Articles and chapters:
Weeks 1-5: 1815-1918

• Kenneth Morgan, ‘The Abolition of the British Slave Trade’ in Slavery and the British Empire: From Africa to America (2007)

• Catherine Hall, Nicholas Draper, and Keith McClelland, ‘Introduction’ to Catherine Hall et al. ed. Legacies of British Slave Ownership: Colonial Slavery and the Formation of Victorian Britain (2014)

• Judith R. Walkowitz, ‘The Contagious Diseases Acts and their advocates’, Prostitution and Victorian Society: Women, Class, and the State (1980)

• Ben Griffin, ‘The domestic ideology of Victorian patriarchy’, The Politics of Gender in Victorian Britain: Masculinity, Political Culture, and the Struggle for Women’s Rights (2012)

• Antoinette Burton, ‘New Narratives of Imperial Politics in the Nineteenth Century’ in Catherine Hall and Sonya O’Rose ed.
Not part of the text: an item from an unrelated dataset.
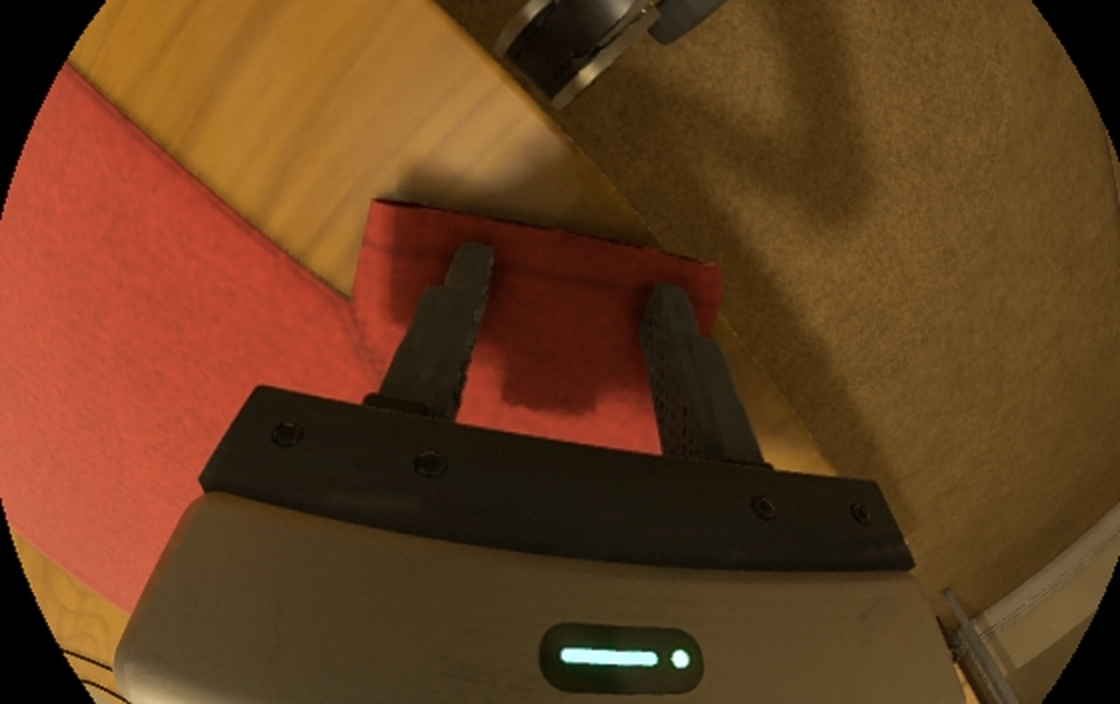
At Home with Empire, 2006

• Bernard Porter, ‘Empire and Society’in The Absent Minded Imperialists: Empire, Society and Culture in Britain, 2004. Weeks 6-10: 1919-2021

• Jon Lawrence, ‘Forging a Peaceable Kingdom: War, Violence and the Fear of Brutalisation in Post-First World War Britain’, Journal of Modern History 75 (2003), 557-589.
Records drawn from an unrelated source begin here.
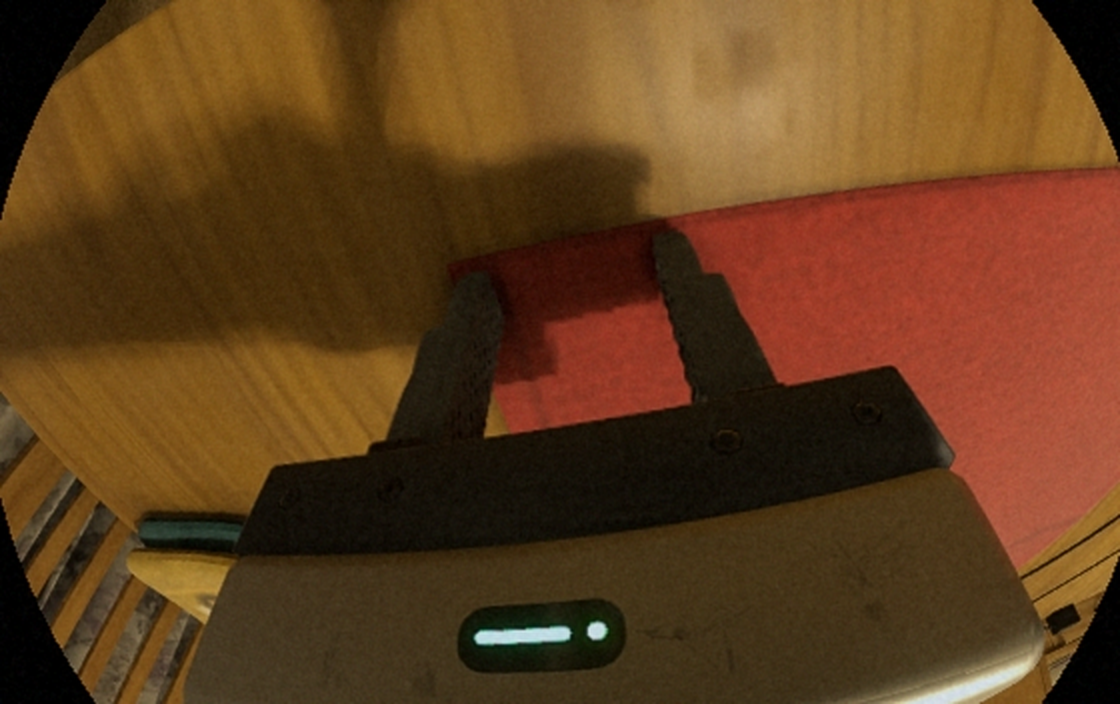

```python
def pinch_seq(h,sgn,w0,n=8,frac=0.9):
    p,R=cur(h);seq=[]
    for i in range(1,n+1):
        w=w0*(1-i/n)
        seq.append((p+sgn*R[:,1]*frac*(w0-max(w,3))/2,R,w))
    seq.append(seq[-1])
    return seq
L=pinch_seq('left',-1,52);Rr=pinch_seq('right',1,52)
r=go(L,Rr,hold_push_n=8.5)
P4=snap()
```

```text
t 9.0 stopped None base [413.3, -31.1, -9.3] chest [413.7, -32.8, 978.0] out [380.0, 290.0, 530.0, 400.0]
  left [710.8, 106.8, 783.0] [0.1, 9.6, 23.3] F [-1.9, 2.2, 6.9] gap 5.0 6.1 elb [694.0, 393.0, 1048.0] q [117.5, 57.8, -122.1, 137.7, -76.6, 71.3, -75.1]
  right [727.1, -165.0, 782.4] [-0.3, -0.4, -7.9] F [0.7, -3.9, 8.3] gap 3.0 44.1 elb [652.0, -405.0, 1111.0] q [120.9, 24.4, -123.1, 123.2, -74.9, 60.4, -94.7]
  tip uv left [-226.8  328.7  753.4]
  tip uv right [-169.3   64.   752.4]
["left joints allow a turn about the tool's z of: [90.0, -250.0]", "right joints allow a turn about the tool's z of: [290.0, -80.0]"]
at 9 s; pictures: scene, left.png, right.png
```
• David Jarvis, ‘Mrs Maggs and Betty: The Conservative Appeal to Women Voters in the 1920s’, Twentieth Century British History (1994)
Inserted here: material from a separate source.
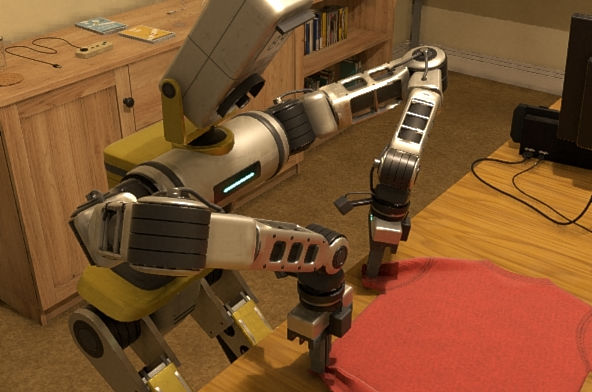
• Jose Harris, ‘War and Social History: Britain and the home front during the Second World War’, Contemporary European History 1:1 (1992)

• Camilla Schofield, ‘The War Within, 1968-1970’ in Enoch Powell and the Making of Postcolonial Britain (2013) pp. 208-263

• Rob Saunders, ‘Crisis? What Crisis? Thatcherism and the seventies’ in Rob
Saunders and Ben Jackson ed. Making Thatcher’s Britain (2012)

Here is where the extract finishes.